この事例の依頼主
30代 男性
相談前の状況
依頼者は、バイクの運転中に自動車と接触、転倒してバイクが破損したほか、右手も骨折してしまいました。本件の依頼を受けたのは、比較的軽傷で済んだ事故の相手方から、先に損害賠償訴訟を提起され、その裁判の代理人として対応したことがきっかけでした。もっとも、この時点では、依頼者の方はまだ治療中であったため、当方は物損に関する反訴のみを提起していました。その後、依頼者は2度の手術を受けたものの、完治することなく症状が固定してしまいました。そこで、今度は事故の相手方に怪我の賠償を請求するため、再び本件の依頼を受けることになりました。
解決への流れ
受任後、まずは依頼者の代理人として被害者請求を行いました。その結果、第10級の後遺障害等級が認められました。その上で、次に、怪我の賠償を請求するための方法として、訴訟、又は、紛争処理センターへの斡旋申立てを行うことを検討しましたが、本件では、よりメリットが大きいと考えられる斡旋申立てにより解決を図ることにしました。そして、紛争処理センターでは、特に事故による将来の収入減少について、妥協することなく徹底的に争うことで、約3000万円が依頼者の怪我の損害として認められ、無事、保険会社とも示談により解決することができました。

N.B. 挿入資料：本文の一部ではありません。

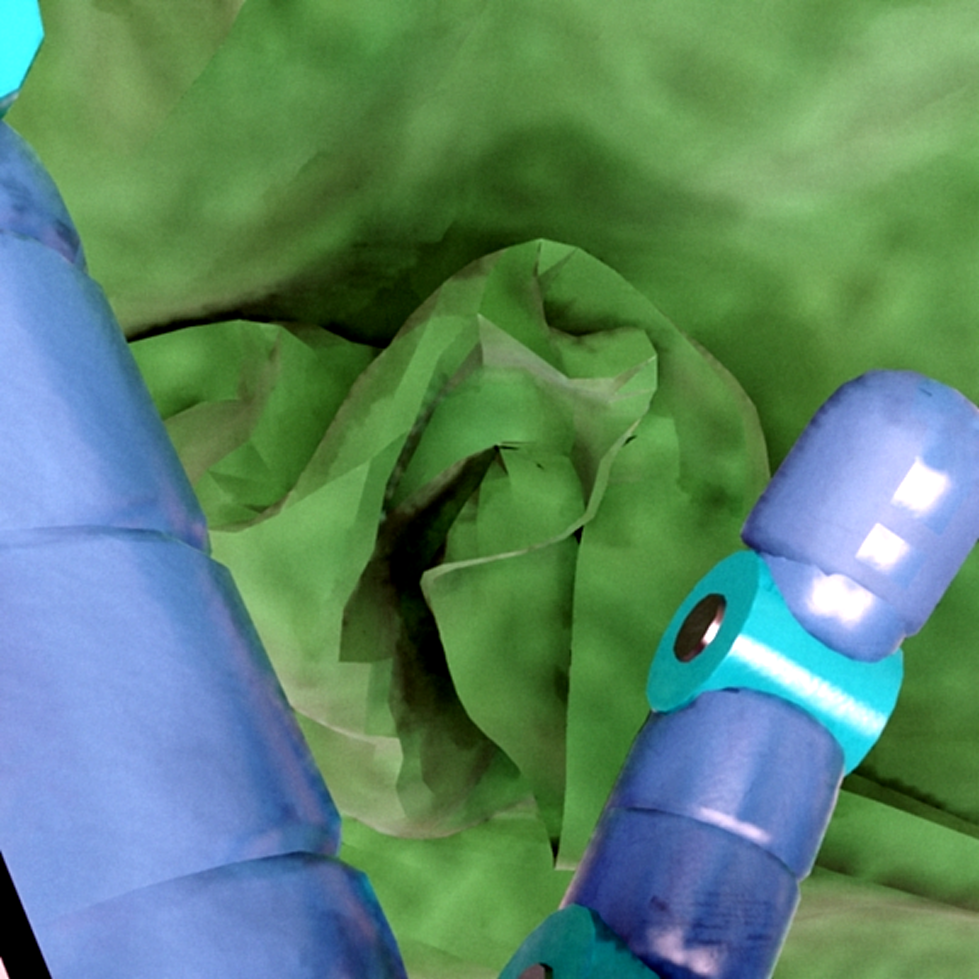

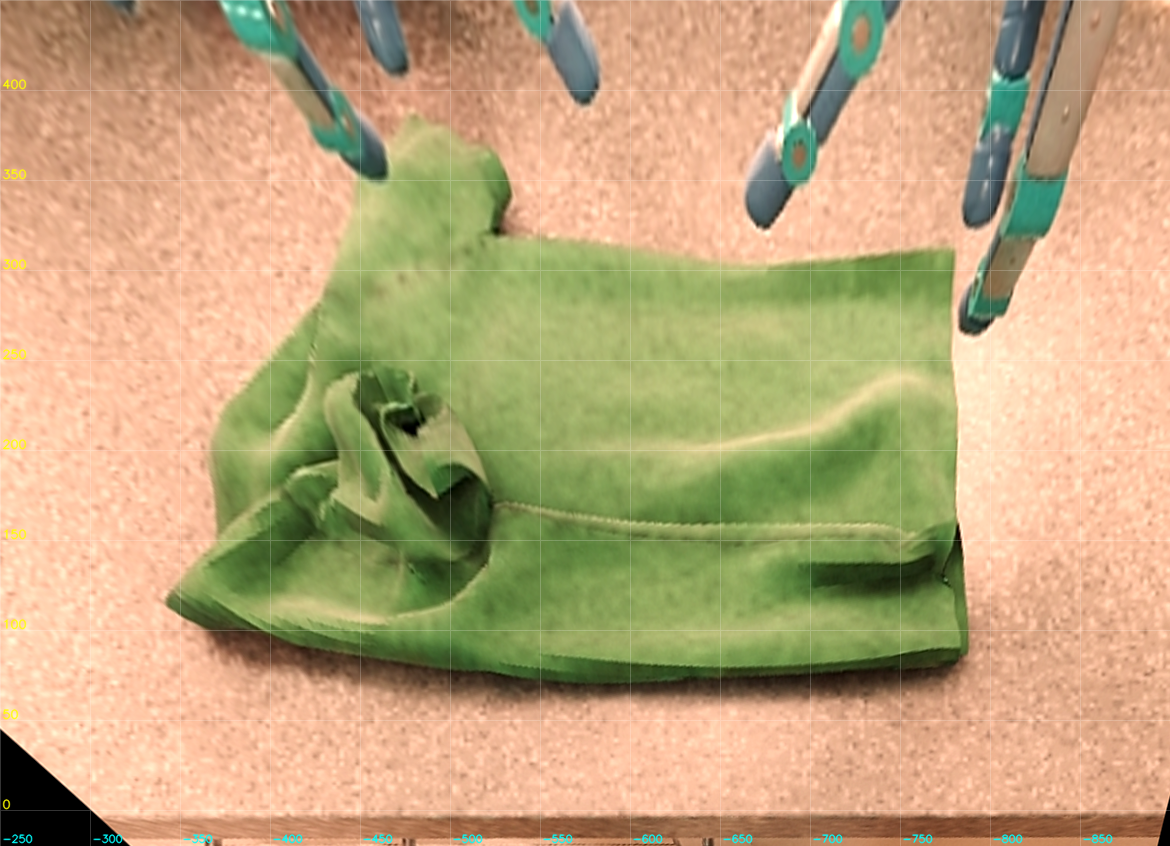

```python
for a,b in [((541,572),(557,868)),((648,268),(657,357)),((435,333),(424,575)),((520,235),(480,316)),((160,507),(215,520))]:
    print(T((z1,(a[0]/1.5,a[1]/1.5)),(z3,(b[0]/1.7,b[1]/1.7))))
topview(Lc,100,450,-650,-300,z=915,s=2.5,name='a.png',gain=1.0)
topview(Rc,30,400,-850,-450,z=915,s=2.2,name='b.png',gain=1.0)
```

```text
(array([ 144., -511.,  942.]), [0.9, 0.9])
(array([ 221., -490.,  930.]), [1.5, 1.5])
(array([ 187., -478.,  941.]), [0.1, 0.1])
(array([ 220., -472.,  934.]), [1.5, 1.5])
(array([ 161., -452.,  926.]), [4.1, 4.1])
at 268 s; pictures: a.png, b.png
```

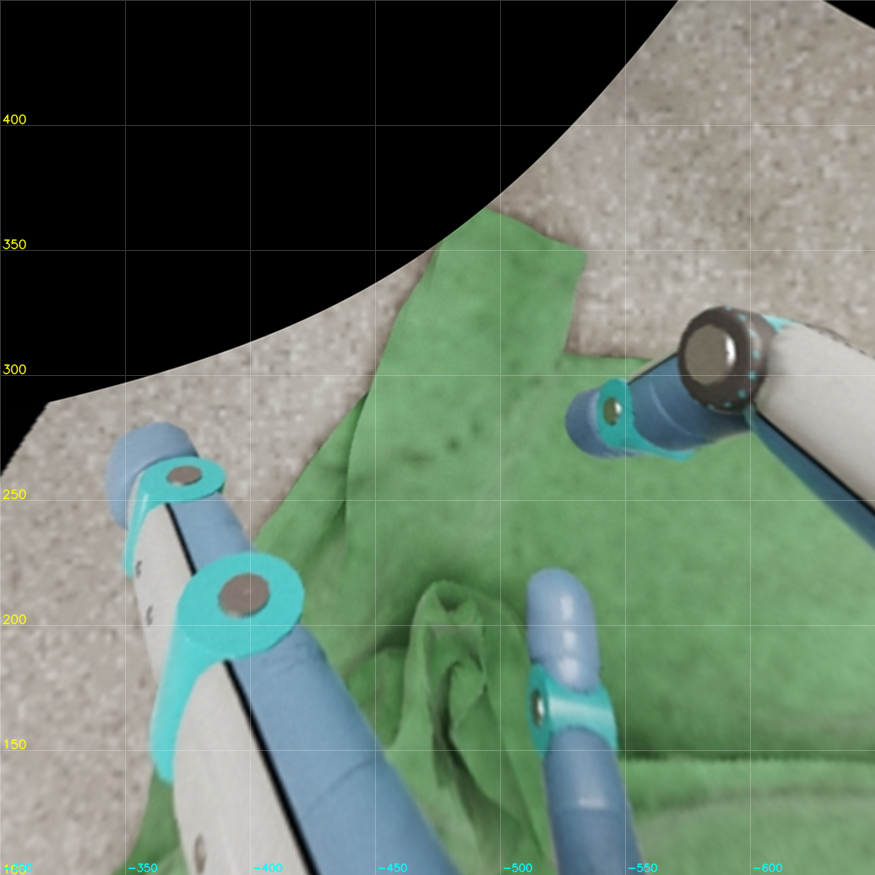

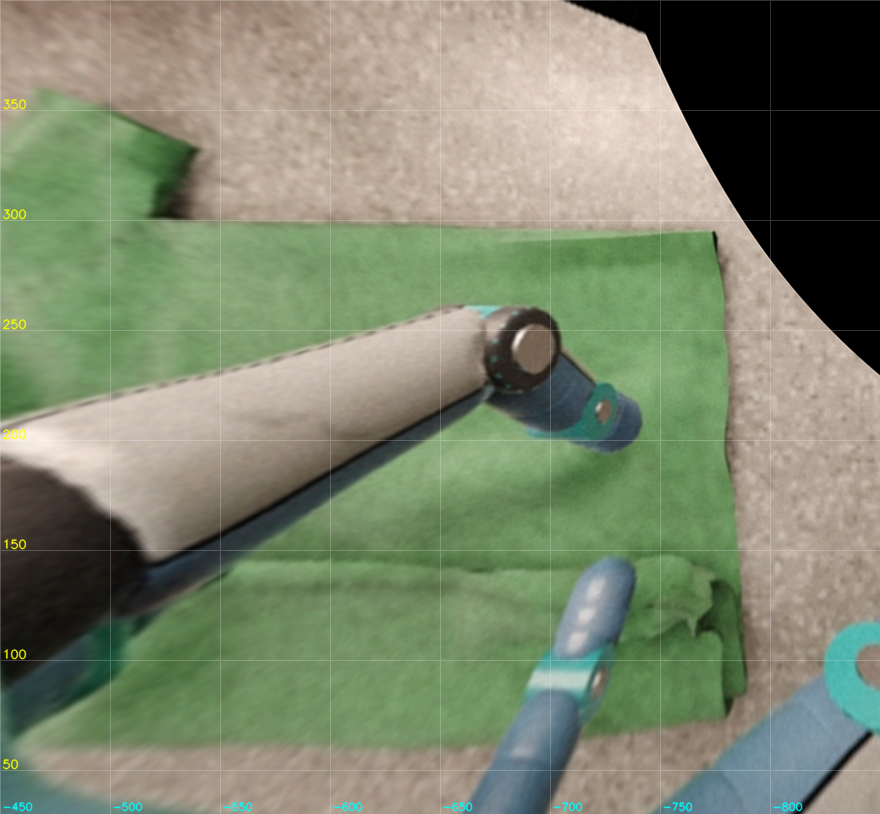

本件の依頼者とは、2度の手術を経た上での解決であったこともあり、2年以上の長いお付き合いとなりました。交通事故による怪我の損害賠償は、後遺障害等級が大きければ大きいほど、保険会社との間で損害額に関する争いも大きくなり、交通事故に関する専門的な法的知識が必要となります。また、交通事故の解決には、訴訟による解決だけでなく、紛争処理センターによる解決という選択肢もあり、それぞれにメリット、デメリットがあります。本件では、過去に取り扱った交通事故案件に関する多くの経験を踏まえ、訴訟よりも紛争処理センターでの解決の方がメリットが大きいと考えられたため、紛争処理センターによる解決を選択しました。結果、当方の主張もほぼ認められる形で、かつ、早期解決を図ることができ、依頼者にも非常に満足して頂くことができました。